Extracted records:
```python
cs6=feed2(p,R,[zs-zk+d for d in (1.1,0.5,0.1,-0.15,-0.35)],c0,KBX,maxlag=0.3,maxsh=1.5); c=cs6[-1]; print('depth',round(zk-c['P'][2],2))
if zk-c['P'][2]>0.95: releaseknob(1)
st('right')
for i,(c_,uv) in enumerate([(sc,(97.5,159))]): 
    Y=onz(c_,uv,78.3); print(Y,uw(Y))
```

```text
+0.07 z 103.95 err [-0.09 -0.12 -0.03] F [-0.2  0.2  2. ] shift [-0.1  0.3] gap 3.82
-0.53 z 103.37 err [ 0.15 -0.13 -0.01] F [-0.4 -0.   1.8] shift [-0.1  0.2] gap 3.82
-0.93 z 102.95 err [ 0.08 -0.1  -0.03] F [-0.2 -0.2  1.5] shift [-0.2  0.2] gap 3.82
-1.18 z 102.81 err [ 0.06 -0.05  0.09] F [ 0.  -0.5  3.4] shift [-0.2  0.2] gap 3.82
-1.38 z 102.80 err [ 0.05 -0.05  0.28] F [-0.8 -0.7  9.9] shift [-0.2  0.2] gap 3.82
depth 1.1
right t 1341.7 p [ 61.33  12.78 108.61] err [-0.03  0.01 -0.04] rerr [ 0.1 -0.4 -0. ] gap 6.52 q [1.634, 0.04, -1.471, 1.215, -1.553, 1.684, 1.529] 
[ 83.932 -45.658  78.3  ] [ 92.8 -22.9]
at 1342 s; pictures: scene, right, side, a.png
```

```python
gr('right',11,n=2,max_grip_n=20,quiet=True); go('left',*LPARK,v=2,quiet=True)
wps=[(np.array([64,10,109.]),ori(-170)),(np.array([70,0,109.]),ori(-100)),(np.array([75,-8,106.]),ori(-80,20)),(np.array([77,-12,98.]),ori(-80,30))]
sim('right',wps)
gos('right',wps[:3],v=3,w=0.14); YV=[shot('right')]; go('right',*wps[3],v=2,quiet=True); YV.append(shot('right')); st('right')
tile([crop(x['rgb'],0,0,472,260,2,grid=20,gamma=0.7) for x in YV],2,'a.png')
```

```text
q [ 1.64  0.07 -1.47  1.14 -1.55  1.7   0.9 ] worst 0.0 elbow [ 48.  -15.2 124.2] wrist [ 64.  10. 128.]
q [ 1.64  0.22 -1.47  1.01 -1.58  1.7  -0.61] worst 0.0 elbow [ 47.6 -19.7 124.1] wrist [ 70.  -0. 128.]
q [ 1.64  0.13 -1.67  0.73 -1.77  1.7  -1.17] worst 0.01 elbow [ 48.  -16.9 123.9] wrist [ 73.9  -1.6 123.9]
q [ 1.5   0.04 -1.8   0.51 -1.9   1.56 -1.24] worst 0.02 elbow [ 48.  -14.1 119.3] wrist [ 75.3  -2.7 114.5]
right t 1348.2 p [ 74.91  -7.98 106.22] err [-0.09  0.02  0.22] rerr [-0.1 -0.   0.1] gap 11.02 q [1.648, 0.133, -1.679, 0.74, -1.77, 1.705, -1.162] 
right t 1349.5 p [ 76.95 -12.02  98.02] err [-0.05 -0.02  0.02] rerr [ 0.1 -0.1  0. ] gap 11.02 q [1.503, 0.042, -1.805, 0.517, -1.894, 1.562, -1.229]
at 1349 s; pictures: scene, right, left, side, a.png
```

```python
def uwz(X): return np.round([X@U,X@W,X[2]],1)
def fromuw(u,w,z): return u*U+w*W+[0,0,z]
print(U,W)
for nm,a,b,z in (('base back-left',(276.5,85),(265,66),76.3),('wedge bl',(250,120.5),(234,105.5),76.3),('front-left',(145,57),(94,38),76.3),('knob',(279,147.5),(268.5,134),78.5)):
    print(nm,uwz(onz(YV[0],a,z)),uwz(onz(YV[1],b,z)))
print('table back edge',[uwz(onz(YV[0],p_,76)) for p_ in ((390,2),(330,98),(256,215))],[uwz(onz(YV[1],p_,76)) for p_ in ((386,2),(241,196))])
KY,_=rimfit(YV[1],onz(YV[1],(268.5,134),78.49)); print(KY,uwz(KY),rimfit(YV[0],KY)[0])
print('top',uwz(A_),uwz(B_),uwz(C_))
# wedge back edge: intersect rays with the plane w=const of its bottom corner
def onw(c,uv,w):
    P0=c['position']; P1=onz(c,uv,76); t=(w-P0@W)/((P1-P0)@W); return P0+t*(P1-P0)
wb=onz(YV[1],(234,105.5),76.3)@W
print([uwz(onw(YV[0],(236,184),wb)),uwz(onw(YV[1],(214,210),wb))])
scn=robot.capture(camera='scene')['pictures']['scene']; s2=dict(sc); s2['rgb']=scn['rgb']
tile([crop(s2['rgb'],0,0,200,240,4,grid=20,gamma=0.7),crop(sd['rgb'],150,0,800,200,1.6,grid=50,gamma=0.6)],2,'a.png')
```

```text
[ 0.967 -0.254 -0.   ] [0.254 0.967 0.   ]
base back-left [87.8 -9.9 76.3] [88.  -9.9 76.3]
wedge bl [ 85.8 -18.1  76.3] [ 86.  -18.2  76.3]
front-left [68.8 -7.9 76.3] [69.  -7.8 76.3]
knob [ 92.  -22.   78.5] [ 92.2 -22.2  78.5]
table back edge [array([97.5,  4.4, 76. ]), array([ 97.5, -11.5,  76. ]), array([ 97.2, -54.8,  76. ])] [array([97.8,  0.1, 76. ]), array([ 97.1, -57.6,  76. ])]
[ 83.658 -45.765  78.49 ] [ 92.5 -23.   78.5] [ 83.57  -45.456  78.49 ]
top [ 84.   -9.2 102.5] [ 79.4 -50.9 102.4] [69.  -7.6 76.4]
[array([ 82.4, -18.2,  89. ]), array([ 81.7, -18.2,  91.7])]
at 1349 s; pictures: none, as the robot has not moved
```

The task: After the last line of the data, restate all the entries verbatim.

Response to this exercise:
```python
cs6=feed2(p,R,[zs-zk+d for d in (1.1,0.5,0.1,-0.15,-0.35)],c0,KBX,maxlag=0.3,maxsh=1.5); c=cs6[-1]; print('depth',round(zk-c['P'][2],2))
if zk-c['P'][2]>0.95: releaseknob(1)
st('right')
for i,(c_,uv) in enumerate([(sc,(97.5,159))]): 
    Y=onz(c_,uv,78.3); print(Y,uw(Y))
```

```text
+0.07 z 103.95 err [-0.09 -0.12 -0.03] F [-0.2  0.2  2. ] shift [-0.1  0.3] gap 3.82
-0.53 z 103.37 err [ 0.15 -0.13 -0.01] F [-0.4 -0.   1.8] shift [-0.1  0.2] gap 3.82
-0.93 z 102.95 err [ 0.08 -0.1  -0.03] F [-0.2 -0.2  1.5] shift [-0.2  0.2] gap 3.82
-1.18 z 102.81 err [ 0.06 -0.05  0.09] F [ 0.  -0.5  3.4] shift [-0.2  0.2] gap 3.82
-1.38 z 102.80 err [ 0.05 -0.05  0.28] F [-0.8 -0.7  9.9] shift [-0.2  0.2] gap 3.82
depth 1.1
right t 1341.7 p [ 61.33  12.78 108.61] err [-0.03  0.01 -0.04] rerr [ 0.1 -0.4 -0. ] gap 6.52 q [1.634, 0.04, -1.471, 1.215, -1.553, 1.684, 1.529] 
[ 83.932 -45.658  78.3  ] [ 92.8 -22.9]
at 1342 s; pictures: scene, right, side, a.png
```

```python
gr('right',11,n=2,max_grip_n=20,quiet=True); go('left',*LPARK,v=2,quiet=True)
wps=[(np.array([64,10,109.]),ori(-170)),(np.array([70,0,109.]),ori(-100)),(np.array([75,-8,106.]),ori(-80,20)),(np.array([77,-12,98.]),ori(-80,30))]
sim('right',wps)
gos('right',wps[:3],v=3,w=0.14); YV=[shot('right')]; go('right',*wps[3],v=2,quiet=True); YV.append(shot('right')); st('right')
tile([crop(x['rgb'],0,0,472,260,2,grid=20,gamma=0.7) for x in YV],2,'a.png')
```

```text
q [ 1.64  0.07 -1.47  1.14 -1.55  1.7   0.9 ] worst 0.0 elbow [ 48.  -15.2 124.2] wrist [ 64.  10. 128.]
q [ 1.64  0.22 -1.47  1.01 -1.58  1.7  -0.61] worst 0.0 elbow [ 47.6 -19.7 124.1] wrist [ 70.  -0. 128.]
q [ 1.64  0.13 -1.67  0.73 -1.77  1.7  -1.17] worst 0.01 elbow [ 48.  -16.9 123.9] wrist [ 73.9  -1.6 123.9]
q [ 1.5   0.04 -1.8   0.51 -1.9   1.56 -1.24] worst 0.02 elbow [ 48.  -14.1 119.3] wrist [ 75.3  -2.7 114.5]
right t 1348.2 p [ 74.91  -7.98 106.22] err [-0.09  0.02  0.22] rerr [-0.1 -0.   0.1] gap 11.02 q [1.648, 0.133, -1.679, 0.74, -1.77, 1.705, -1.162] 
right t 1349.5 p [ 76.95 -12.02  98.02] err [-0.05 -0.02  0.02] rerr [ 0.1 -0.1  0. ] gap 11.02 q [1.503, 0.042, -1.805, 0.517, -1.894, 1.562, -1.229]
at 1349 s; pictures: scene, right, left, side, a.png
```

```python
def uwz(X): return np.round([X@U,X@W,X[2]],1)
def fromuw(u,w,z): return u*U+w*W+[0,0,z]
print(U,W)
for nm,a,b,z in (('base back-left',(276.5,85),(265,66),76.3),('wedge bl',(250,120.5),(234,105.5),76.3),('front-left',(145,57),(94,38),76.3),('knob',(279,147.5),(268.5,134),78.5)):
    print(nm,uwz(onz(YV[0],a,z)),uwz(onz(YV[1],b,z)))
print('table back edge',[uwz(onz(YV[0],p_,76)) for p_ in ((390,2),(330,98),(256,215))],[uwz(onz(YV[1],p_,76)) for p_ in ((386,2),(241,196))])
KY,_=rimfit(YV[1],onz(YV[1],(268.5,134),78.49)); print(KY,uwz(KY),rimfit(YV[0],KY)[0])
print('top',uwz(A_),uwz(B_),uwz(C_))
# wedge back edge: intersect rays with the plane w=const of its bottom corner
def onw(c,uv,w):
    P0=c['position']; P1=onz(c,uv,76); t=(w-P0@W)/((P1-P0)@W); return P0+t*(P1-P0)
wb=onz(YV[1],(234,105.5),76.3)@W
print([uwz(onw(YV[0],(236,184),wb)),uwz(onw(YV[1],(214,210),wb))])
scn=robot.capture(camera='scene')['pictures']['scene']; s2=dict(sc); s2['rgb']=scn['rgb']
tile([crop(s2['rgb'],0,0,200,240,4,grid=20,gamma=0.7),crop(sd['rgb'],150,0,800,200,1.6,grid=50,gamma=0.6)],2,'a.png')
```

```text
[ 0.967 -0.254 -0.   ] [0.254 0.967 0.   ]
base back-left [87.8 -9.9 76.3] [88.  -9.9 76.3]
wedge bl [ 85.8 -18.1  76.3] [ 86.  -18.2  76.3]
front-left [68.8 -7.9 76.3] [69.  -7.8 76.3]
knob [ 92.  -22.   78.5] [ 92.2 -22.2  78.5]
table back edge [array([97.5,  4.4, 76. ]), array([ 97.5, -11.5,  76. ]), array([ 97.2, -54.8,  76. ])] [array([97.8,  0.1, 76. ]), array([ 97.1, -57.6,  76. ])]
[ 83.658 -45.765  78.49 ] [ 92.5 -23.   78.5] [ 83.57  -45.456  78.49 ]
top [ 84.   -9.2 102.5] [ 79.4 -50.9 102.4] [69.  -7.6 76.4]
[array([ 82.4, -18.2,  89. ]), array([ 81.7, -18.2,  91.7])]
at 1349 s; pictures: none, as the robot has not moved
```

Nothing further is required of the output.